Wilkinson more explicitly tied her resignation to Spanberger. “I regret that Governor-Elect Spanberger does not intend to allow me to finish my term,” she wrote. “I would love to continue serving our cherished institution, but in deference to the Governor-Elect’s request, I hereby resign. My only wish is that the differences of the present moment will not impair the brightness of this great University’s future and that leadership of the University will be able to build constructively on our accomplishments.”
Spanberger has not publicly confirmed that she asked the five former members to leave the Board. But the raft of resignations follows the BOV ignoring her—and numerous others’—calls for a delay in the university’s presidential search amid inquiries into the circumstances of Ryan’s exit.
The governor’s office had not responded to C-VILLE’s request for comment at press time.
State senators questioned Sheridan January 12, four days before her resignation. Topics ranged from Ryan’s departure to the Board’s communications with the DOJ and Youngkin. Sheridan stood by the BOV’s decisions, and refuted claims she was “a Youngkin point person.”
Texts from Board of Visitors members, released by The Washington Post and obtained via the Virginia Freedom of Information Act, include frequent discussion of Youngkin. Communications with the former governor are not included in the trove of texts, but allusions to him and former Virginia Attorney General Jason Miyares are present throughout the BOV members’ discussion of Ryan and efforts to end diversity, equity, and inclusion programming at UVA.
The General Assembly is currently weighing legislation that would change the way university boards and appointments work.
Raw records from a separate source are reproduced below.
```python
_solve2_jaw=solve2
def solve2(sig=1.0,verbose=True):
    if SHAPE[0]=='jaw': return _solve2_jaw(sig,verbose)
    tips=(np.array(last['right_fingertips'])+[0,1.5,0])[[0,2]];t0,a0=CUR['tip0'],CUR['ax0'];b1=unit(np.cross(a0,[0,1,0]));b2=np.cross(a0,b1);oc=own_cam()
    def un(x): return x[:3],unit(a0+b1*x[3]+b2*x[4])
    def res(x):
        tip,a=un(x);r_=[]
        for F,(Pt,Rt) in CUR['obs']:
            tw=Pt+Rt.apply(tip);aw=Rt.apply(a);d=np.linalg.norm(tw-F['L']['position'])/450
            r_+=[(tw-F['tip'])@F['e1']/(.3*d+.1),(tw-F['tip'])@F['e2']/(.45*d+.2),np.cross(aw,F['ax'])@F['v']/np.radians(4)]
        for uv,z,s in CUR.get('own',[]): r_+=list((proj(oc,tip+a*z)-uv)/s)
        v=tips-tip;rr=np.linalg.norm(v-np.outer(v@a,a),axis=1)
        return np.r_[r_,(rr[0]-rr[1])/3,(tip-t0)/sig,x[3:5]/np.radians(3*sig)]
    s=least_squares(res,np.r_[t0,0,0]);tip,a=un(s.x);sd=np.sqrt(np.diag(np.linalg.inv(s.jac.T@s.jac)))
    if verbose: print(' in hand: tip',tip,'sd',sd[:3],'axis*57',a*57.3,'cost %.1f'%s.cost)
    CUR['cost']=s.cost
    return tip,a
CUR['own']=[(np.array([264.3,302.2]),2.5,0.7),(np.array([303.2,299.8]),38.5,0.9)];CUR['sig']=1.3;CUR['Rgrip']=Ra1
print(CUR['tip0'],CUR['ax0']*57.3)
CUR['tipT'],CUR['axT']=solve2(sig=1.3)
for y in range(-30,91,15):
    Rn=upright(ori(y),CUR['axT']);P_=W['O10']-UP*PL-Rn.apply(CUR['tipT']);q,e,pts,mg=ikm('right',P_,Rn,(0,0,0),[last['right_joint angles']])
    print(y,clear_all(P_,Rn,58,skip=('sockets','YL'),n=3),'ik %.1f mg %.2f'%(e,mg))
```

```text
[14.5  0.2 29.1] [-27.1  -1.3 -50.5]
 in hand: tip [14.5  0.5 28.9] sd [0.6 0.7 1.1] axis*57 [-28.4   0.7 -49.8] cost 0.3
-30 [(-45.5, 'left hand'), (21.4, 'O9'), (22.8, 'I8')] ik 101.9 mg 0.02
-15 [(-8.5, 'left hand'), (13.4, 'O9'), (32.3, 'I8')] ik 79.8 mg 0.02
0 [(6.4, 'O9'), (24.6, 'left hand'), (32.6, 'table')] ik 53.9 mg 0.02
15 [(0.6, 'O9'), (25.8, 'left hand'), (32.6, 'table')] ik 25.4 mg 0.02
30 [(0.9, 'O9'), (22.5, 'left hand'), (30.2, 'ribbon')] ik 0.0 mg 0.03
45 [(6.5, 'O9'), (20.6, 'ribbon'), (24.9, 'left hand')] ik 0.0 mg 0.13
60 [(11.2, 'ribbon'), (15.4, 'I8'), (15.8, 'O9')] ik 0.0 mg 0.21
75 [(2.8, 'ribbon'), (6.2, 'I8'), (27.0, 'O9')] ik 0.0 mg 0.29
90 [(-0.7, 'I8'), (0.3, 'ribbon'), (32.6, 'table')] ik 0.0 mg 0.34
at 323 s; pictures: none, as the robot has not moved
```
Proposed bills include SB49, which would amend the Code of Virginia to require appointees be confirmed prior to serving on a board or commission.
Other legislation introduced would require each Board of Visitors to include student, faculty, and staff voting members. Among the proponents are local representatives and organizing groups, like the UVA chapter of United Campus Workers of Virginia.
“We’re working with Del. Amy Laufer, Del. Katrina Callsen, [and] Sen. Creigh Deeds on legislation that would reform the Board of Visitors in a number of ways,” says Cecelia Parks, a UVA librarian and UCWVA organizer. “Elected voting representatives from faculty, staff, and students on our [boards would] get more of that worker experience and expertise in the room.”
At press time, the state Senate has not scheduled confirmation hearings for the 10 new UVA Board members.